Television personality and news journalist Juan Williams was born to Rogelio and Alma Geraldine Williams on April 10, 1954 in Colon, Panama. At the age of four, Williams and his family moved to Brooklyn, New York. In 1969, Williams won a scholarship to attend the Oakwood Friends School in Poughkeepsie, New York, a Quaker school. Williams then attended Haverford College, where he graduated with a B.A. degree in philosophy in 1976.

After interning at the Washington Post, Williams was hired by the newspaper in 1979. He worked as an editorial writer, op-ed columnist and White House reporter in 23 years at the Washington, D.C. newspaper. Williams published his first book, Eyes on the Prize: America's Civil Rights Years (1954-1965) in 1987, the best-selling companion to the award winning documentary of the same name. Williams was then hired by Fox News Channel in 1997 as a contributor. A year later, his second book, Thurgood Marshall: American Revolutionary, about the pioneering Supreme Court justice, was published. It was designated a New York Times Notable Book of the Year. After serving as co-host of the television news program America’s Black Forum, Williams was hired as host of the National Public Radio call-in program Talk of the Nation in 2000. He wrote his third book, This Far by Faith: Stories from the African American Religious Experience, a companion to the critically acclaimed Public Broadcasting System documentary.
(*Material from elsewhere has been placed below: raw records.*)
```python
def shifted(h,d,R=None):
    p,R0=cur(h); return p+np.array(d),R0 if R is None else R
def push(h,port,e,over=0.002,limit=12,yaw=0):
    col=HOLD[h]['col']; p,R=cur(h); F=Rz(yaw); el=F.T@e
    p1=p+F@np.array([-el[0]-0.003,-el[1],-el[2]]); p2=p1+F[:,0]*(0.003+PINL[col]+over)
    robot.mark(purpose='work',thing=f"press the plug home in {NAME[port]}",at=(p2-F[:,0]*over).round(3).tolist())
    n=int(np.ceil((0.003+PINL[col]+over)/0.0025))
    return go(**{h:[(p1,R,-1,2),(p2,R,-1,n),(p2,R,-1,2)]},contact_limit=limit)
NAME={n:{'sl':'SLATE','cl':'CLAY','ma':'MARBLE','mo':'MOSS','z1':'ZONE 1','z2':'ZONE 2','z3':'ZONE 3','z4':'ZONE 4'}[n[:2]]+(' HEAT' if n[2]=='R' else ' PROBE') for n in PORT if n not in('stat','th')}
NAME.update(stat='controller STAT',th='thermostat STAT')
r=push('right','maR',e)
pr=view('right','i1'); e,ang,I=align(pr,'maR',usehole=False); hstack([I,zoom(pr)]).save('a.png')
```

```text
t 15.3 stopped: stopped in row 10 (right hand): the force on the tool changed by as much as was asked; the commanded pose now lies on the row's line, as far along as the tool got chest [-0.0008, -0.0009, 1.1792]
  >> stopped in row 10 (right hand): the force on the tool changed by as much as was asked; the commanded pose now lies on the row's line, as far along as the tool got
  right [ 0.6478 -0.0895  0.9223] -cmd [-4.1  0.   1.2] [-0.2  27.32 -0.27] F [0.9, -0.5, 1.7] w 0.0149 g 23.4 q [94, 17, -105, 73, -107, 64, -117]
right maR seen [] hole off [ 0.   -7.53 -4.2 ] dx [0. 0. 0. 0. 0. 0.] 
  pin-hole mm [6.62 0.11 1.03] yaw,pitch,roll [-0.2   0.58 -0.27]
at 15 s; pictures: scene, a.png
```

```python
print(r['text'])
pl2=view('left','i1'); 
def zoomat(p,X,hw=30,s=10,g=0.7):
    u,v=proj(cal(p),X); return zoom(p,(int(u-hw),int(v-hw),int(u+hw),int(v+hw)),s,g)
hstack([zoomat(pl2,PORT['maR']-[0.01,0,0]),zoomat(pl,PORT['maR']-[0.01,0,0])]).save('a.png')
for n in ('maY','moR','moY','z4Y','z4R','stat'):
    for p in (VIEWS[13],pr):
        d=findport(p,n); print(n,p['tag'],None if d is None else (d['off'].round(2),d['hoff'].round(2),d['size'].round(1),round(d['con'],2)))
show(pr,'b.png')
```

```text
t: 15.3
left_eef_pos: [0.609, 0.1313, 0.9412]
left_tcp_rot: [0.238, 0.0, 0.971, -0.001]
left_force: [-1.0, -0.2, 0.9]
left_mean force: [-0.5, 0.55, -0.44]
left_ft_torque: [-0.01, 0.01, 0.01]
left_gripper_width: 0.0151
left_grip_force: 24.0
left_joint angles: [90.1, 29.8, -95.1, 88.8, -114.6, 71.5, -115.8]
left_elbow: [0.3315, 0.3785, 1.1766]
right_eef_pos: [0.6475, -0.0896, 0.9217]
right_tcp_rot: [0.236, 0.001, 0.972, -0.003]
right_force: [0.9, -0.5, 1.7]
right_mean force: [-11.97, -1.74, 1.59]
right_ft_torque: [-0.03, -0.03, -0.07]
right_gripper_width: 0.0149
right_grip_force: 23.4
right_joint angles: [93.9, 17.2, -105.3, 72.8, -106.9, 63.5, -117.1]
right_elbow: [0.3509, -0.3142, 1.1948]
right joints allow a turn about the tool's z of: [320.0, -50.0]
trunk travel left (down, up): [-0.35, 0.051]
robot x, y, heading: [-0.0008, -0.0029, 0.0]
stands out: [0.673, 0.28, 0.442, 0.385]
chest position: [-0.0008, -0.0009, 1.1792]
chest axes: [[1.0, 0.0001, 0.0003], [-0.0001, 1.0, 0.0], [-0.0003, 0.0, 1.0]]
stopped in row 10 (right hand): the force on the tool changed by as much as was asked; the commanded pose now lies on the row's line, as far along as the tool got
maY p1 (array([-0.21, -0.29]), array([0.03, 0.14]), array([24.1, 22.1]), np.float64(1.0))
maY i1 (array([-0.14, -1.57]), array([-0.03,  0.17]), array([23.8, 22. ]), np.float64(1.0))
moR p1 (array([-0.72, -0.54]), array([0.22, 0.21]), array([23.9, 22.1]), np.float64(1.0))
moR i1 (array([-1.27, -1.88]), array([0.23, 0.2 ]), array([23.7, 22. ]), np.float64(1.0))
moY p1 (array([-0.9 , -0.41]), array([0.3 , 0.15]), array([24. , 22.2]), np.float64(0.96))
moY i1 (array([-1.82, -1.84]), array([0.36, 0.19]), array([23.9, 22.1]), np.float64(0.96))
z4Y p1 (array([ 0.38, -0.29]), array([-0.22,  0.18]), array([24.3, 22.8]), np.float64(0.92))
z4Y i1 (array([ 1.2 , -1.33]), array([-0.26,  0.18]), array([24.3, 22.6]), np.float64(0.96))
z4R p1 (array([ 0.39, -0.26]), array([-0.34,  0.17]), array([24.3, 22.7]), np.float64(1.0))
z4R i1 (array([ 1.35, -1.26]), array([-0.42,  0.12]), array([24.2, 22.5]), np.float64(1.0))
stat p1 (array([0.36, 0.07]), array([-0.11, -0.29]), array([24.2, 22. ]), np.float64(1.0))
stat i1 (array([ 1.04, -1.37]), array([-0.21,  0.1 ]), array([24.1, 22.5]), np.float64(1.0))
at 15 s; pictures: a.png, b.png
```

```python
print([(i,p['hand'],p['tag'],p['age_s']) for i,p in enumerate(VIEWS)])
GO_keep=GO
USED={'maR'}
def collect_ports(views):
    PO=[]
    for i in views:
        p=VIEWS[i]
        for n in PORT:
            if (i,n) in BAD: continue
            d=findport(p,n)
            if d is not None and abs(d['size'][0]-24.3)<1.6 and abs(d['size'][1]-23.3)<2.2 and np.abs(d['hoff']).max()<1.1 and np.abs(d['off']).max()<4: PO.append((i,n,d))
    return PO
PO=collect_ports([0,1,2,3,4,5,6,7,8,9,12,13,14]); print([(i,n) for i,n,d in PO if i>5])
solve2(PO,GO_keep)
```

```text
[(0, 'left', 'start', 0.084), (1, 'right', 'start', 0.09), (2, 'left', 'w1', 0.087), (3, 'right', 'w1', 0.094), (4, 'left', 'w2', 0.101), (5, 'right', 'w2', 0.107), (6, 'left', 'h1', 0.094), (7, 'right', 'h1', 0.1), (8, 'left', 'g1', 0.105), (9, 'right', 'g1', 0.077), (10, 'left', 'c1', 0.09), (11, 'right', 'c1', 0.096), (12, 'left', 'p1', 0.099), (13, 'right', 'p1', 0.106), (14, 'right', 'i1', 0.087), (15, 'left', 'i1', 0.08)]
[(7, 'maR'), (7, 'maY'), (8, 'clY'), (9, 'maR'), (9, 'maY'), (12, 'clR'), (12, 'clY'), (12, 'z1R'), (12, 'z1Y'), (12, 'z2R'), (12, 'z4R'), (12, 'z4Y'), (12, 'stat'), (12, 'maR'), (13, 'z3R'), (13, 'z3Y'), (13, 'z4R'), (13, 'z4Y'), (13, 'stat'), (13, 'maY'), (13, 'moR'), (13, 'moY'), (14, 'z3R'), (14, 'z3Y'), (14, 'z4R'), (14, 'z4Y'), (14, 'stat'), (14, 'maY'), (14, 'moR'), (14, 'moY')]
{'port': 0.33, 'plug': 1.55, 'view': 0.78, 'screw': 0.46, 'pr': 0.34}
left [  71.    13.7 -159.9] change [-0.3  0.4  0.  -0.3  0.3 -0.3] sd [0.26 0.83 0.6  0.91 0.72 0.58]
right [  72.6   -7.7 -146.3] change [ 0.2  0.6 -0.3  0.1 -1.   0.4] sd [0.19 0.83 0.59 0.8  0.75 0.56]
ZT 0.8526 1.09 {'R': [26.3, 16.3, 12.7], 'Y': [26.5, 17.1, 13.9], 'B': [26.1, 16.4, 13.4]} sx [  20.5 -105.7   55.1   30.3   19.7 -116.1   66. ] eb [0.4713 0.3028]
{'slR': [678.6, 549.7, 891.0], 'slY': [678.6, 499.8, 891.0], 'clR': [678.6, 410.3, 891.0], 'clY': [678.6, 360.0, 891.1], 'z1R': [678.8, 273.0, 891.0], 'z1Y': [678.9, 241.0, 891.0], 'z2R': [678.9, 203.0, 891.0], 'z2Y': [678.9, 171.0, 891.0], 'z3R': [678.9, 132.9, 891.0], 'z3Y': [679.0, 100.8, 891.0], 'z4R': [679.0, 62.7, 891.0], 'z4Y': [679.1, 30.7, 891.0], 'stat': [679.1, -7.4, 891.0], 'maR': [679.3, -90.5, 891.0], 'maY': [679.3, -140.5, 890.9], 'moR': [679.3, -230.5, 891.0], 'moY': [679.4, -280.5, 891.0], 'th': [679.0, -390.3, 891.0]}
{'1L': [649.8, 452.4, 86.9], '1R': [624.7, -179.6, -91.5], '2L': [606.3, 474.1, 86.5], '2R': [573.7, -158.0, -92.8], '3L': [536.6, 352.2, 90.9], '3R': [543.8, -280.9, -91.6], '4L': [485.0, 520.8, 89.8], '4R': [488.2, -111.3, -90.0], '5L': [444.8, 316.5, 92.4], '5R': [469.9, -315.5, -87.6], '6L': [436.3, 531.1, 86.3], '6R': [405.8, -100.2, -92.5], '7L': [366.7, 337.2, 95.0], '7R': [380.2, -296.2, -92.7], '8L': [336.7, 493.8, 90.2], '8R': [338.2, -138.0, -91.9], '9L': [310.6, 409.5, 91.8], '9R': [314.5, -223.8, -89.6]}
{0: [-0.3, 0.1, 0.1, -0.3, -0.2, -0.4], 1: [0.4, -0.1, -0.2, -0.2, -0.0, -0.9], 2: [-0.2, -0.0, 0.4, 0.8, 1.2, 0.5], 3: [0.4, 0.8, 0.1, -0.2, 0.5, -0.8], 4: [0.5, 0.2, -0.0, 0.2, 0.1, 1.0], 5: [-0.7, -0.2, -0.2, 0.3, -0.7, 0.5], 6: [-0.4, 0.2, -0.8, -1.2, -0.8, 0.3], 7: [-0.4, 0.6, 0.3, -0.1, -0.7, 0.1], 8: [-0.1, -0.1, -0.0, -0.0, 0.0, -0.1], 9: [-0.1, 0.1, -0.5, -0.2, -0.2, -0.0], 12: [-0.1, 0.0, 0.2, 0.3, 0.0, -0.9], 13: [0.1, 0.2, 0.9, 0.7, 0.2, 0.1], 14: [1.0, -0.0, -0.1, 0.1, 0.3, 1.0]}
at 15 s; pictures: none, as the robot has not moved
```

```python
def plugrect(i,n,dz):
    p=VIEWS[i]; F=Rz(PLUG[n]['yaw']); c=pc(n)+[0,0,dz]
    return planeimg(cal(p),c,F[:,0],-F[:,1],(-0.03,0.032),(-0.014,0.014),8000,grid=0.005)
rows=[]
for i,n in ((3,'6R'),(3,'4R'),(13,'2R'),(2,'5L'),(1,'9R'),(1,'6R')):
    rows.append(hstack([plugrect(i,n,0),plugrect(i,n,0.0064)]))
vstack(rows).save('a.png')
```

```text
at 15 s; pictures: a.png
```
Williams then wrote My Soul Looks Back in Wonder: Voices of the Civil Rights Experience and Enough: The Phony Leaders, Dead-End Movements, and Culture of Failure That Are Undermining Black America--and What We Can Do About It; the former was co-written with Pulitzer-prize winning author David Halberstam and published in 2005, and the latter was published two years later. Williams has authored six books in total.

He is also the recipient of several awards for his writing and investigative journalism, he won an Emmy Award for television documentary writing and received widespread critical acclaim for numerous projects, including a series of documentaries like Politics: The New Black Power and A. Phillip Randolph: For Jobs and Freedom. Williams has also written numerous articles for national magazines including TIME, Fortune, The Atlantic Monthly, The New Republic, Ebony and GQ.

Juan Williams was interviewed by The HistoryMakers on March 6, 2012.